Saturday, January 10, 2026

The Ominous First Ten Days of 2026

New Year's Eve was much calmer this year in Berlin, so if the U.S. government hadn't decided to invade Venezuela a few days later it would have been a quiet transition into 2026. Even the New Year's concert of the Vienna Philharmonic was, I thought, a pleasing balance between the traditional, modern, and absurd; if the Canadian conductor was a little obsessed with his own presence at the event, I still thought he wove his knowledge of late 19th century French impressionist composers into Strauss and his contemporaries in a way that gave the first half of the concert different nuances. (In the second half I felt he ran out of steam, especially after the Egyptian March.) I liked the first ballet performance a lot, too: elegant dancers pretended to emerge from a diplomatic vehicle, and pranced around a Viennese building in pastel-coloured pantsuits. It felt like a fantasy of a world order where diplomacy isn't Steve Witkoff grinning shyly across a Kremlin table at Vladimir Putin, alongside a poker-faced Jared Kushner.

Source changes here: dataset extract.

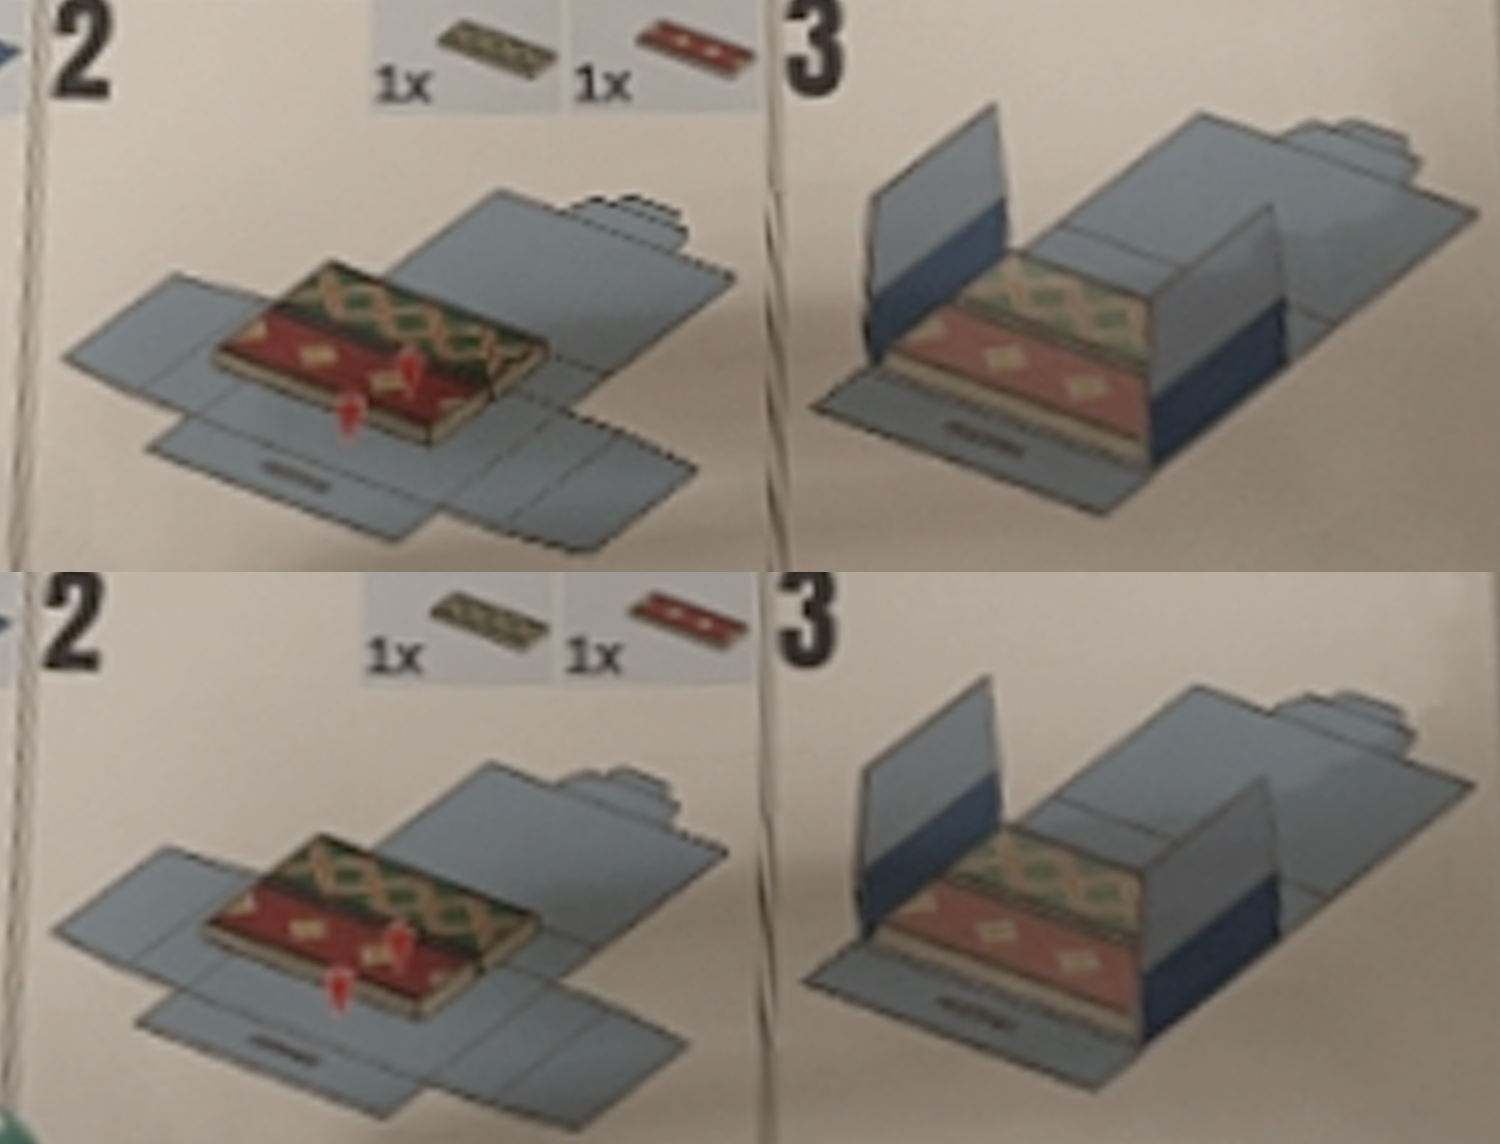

But as it was, on January 3rd I cycled to a demonstration against the Venezuela intervention, which had been registered with Berlin's police earlier that day. It was an adventurous ride: for the first two minutes it felt like the snowflakes were lacerating my eyeballs, and even after the snowfall lessened, my tires slipped and skidded on the bicycle paths. A few beleaguered bicycle deliverymen were undertaking the same route. Then I decided to switch into the car lanes, after walking partway along the sidewalks while pushing my bicycle, and somehow I arrived in one piece at Brandenburg Gate, beside the U.S. Embassy. A crowd had gathered and police officers were surveilling a line of security fences, set up on two sides of the mass of people, designed to protect the Embassy. I was undecided at first to be part of the protest as a private citizen or whether report as an observer, but since a lot of agendas were mixing in the crowd, I eventually decided for the second. It seemed to me that most of the protestors were German-speaking, and belonged to a coalition of far-left and communist groups. I counted well over 100 people— a police officer told me he'd estimate about 250 — and I felt it was a decent turnout, especially given the short notice.

A massive power outage happened on the same day due to sabotage. It wasn't in my part of Berlin, so I have no firsthand experience to report except that — unlike some politicians and part of the press — I am not particularly scandalized that the city's mayor popped out for an hour of tennis practice on the first day. I will say that in general the U-Bahn seemed less crowded, but that might be because of the parlous state of Berlin's icy sidewalks for the past week.

My youngest brother shared with me an apt meme adapted from Hergé's comics: Captain Haddock sits, exhausted, at a bar while Snowy eyes his glass of whiskey, and exclaims "What a year, huh?" Tintin replies, "Captain, it's January 3rd."

I've been wondering from time to time what to do if Canada is invaded. For some reason my paternal grandfather pops into my head as the person whom I'd ask, if he hadn't died twenty years ago. He of course served on the wrong side in World War II. I feel that he would frown on any idea of fixing the problem by taking up arms myself, but would approve my general tendency to want to get a sound training in First Aid, if not a paramedic's training, and put that training to use. Especially after seeing what home care aides go through, I figure that providing health care is harrowing and psychologically risky enough to count as a dedicated service.

The university semester is picking up speed again. I skipped two classes last week, and two classes were cancelled, so I had one in-person class and three online classes. For Wednesday I need to prepare a presentation in Spanish, which is leading to the usual low-level classroom stress. It will be about the effects of migration on children.